Figure 2 – The Ecosystem Circularity Trap: With over $1.4 trillion in investment-grade debt linked to the AI ecosystem and capex consuming 75% of cash flow, the fixed-income sleeve that should diversify a portfolio is now powered by the same fuel as the equity engine.
The risk is not just confined to the equity sleeve. The AI thesis has quietly infiltrated the credit markets, with over $1.4 trillion in investment-grade debt now linked to the AI ecosystem. For a DFM whose fixed-income allocation is anchored in broad benchmarks, the part that should diversify your portfolio is now increasingly powered by the same fuel as the engine. This creates a dangerous circularity. We are seeing a structure where the major players are simultaneously each other's customers, suppliers, and investors - a feedback loop that masks the moment true end-demand cools. When you consider that capital expenditure for these mega-cap spenders now consumes 75% of their cash flow, the self-funding narrative begins to look fragile.
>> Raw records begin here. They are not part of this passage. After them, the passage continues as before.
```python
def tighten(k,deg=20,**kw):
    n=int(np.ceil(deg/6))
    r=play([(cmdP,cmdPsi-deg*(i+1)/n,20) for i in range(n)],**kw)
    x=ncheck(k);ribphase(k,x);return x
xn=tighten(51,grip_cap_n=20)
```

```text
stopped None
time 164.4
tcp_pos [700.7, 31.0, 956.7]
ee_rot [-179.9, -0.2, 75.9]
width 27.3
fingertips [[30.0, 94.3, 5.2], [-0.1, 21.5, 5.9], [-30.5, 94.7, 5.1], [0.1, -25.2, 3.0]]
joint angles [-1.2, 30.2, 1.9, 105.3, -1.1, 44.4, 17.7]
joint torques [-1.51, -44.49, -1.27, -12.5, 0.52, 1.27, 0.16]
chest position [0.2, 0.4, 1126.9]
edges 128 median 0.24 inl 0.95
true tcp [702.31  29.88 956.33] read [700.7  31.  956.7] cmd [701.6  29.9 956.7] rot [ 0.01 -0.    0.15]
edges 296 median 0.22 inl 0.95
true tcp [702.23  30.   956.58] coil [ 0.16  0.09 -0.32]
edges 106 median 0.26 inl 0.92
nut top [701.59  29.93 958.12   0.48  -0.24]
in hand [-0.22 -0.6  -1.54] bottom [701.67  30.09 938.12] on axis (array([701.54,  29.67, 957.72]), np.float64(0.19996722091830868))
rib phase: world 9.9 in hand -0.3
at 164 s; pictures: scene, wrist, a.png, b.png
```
The Process: Where the Real Alpha Lives
While the portfolio is becoming more concentrated, the process for managing it is undergoing a Darwinian shift. The common mistake is to hunt for AI alpha the idea that a Large Language Model can find a secret signal in earnings calls that the rest of the market has missed. The data suggests this is a fool's errand. A recent analysis of news sentiment indicators showed that clever AI signals had effectively zero predictive power over subsequent returns, while boring traditional momentum signals continued to do the heavy lifting. The edge in AI-as-a-process is not coming from novel signals; it is coming from industrial scale integration.
The real divide is opening between firms that treat AI as a magic box and those that treat it as a productivity layer. A DFM that builds an AI-native research factory where teams are 40% more efficient at processing primary documents and stress-testing portfolios effectively expands its analytical capacity without increasing headcount. This extra capacity is the only tool capable of solving the concentration problem. It allows a firm to interrogate the total AI beta across equity, credit, and alternatives in real-time. The firms winning this race are not those finding new data, but those using AI to understand the massive, correlated exposures they already hold.
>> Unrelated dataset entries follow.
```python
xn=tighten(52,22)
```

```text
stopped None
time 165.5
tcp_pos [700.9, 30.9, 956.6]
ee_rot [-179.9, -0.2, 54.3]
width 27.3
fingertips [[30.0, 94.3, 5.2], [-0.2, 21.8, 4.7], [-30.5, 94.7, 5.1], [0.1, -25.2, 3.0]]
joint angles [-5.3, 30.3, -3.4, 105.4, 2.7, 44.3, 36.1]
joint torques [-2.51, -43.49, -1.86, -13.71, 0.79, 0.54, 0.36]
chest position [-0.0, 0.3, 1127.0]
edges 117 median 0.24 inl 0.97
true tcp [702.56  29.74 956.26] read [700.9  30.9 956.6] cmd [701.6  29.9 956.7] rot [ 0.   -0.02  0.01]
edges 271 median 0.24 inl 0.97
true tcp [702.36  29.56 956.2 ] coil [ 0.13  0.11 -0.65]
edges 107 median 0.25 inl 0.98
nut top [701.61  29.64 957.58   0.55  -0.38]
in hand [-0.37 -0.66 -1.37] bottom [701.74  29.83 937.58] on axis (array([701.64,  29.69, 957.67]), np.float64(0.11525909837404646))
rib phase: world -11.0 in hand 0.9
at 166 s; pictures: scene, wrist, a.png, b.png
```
The Double Trade and the Survival Gap
The reason the Two AIs Problem is a single crisis is that the allocators most vulnerable to AI concentration are typically the ones least equipped to measure it. We are seeing a double trade where legacy firms are running heavy, partially hedged thematic exposures using an outdated analytical toolkit. Meanwhile, the AI-native firms are using their process efficiency to aggressively de-risk or more accurately price that same exposure. They are using their speed to identify when ecosystem circularity is masking a demand peak, and they are adjusting their total AI beta accordingly.
Figure 3 – The Survival Gap: AI-native firms are using process speed to identify demand peaks and adjust their total AI beta, while legacy aggregators running the same double trade face business survival and margin compression risk.
The implications for the profession are no longer about thematic preferences; they are about business survival and margin compression. In a world where AI-generated signals are competed away instantly, the only proprietary edge left is the speed and cost of your internal process. A DFM that cannot put a single number on its total look-through AI exposure is no longer managing a portfolio it is hosting a hope-based strategy.
As the AI cycle inevitably tests the assumptions embedded in passive benchmarks, the industry will split. On one side will be the AI-native factories that understood what they owned. On the other will be the legacy aggregators who will have to explain to their clients why their moderate portfolio behaved like a tech-heavy hedge fund at exactly the wrong time.
The question isn't whether you have a view on AI; the question is whether you have built a process fast enough to survive the view you already hold.